If the soundscapes are cosmopolitan, then the themes are universal. "We were inspired by everyday life. You don't have to look so hard that way," the band noted.

And so, over the course of the album's twelve tracks, there are songs about everything from selfies to parents to paintbrushes—as the cliché goes, the only constant is change. Halfway through "Fish Bowl"’s runtime, there's a lovely shoegaze breakdown. "Waking Up" is peppered by a bouncy, punchy sample. And "Trampoline" takes a trick from the dad-rock playbook with a truck driver's chord change on the last chorus.

Kero Kero Bonito in top form is Kero Kero Bonito without form: all rules are out the window on Generation, and the results are as beautiful as they are varied. But if there's any continuity in the Kero Kero universe, it's in the lyricism: there are some hard-to-miss motifs running through the band's output.

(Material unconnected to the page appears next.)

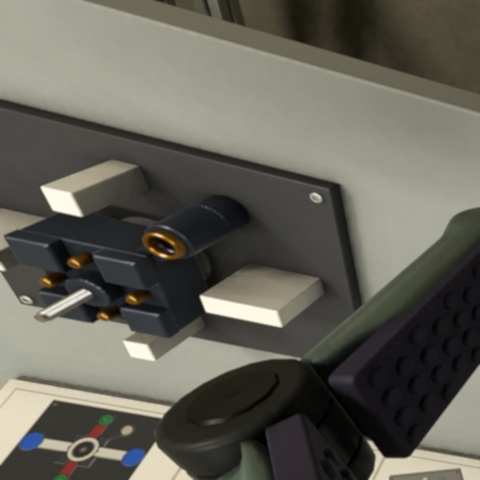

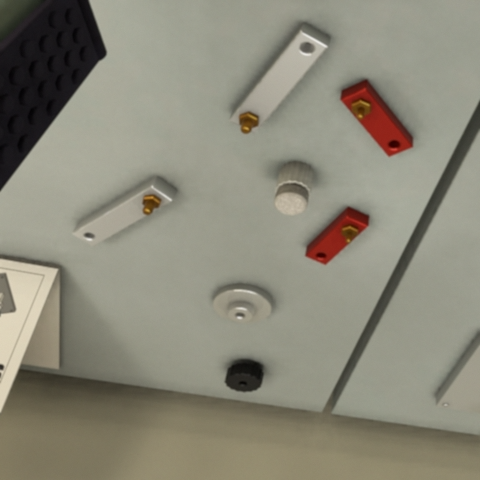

Perry's songwriting is both much funnier and much sharper than normally given credit for. On Intro Bonito there was "Sick Beat," a bright rebuke of gender norms and "girly hobbies," and "Babies (Are so Strange)," which featured a tongue-in-cheek refrain about the expectation to be a "child-producing machine."

This wry sense of humor hasn't gone anywhere on Generation. For every cheeky self-reference ("what's that in the sky? / Could it be? It's KKB!"), there's some surprisingly astute commentary. On standout track "Graduation," Perry asks: "What you wanna be? There's so much you can do with a degree / Now I can apply for a PhD / Get a nice job with a high salary."  

When I compared "Graduation" to a punk song, the band responded by saying they were " good with that interpretation! There could be more punk to come."

 Let's hope so. If Kero Kero Bonito doesn't do it, who will?

At a time when electronic music is closer than ever to the mainstream, the group is bizarrely defiant and defiantly bizarre (can you think of a single active band as fearless with the cowbell and the Casio Chord?) They eschew the po-faced in favor of the flamingo-pink. While that's not revolutionary in itself, I think it's a substitution we'd all do well to make every now and then.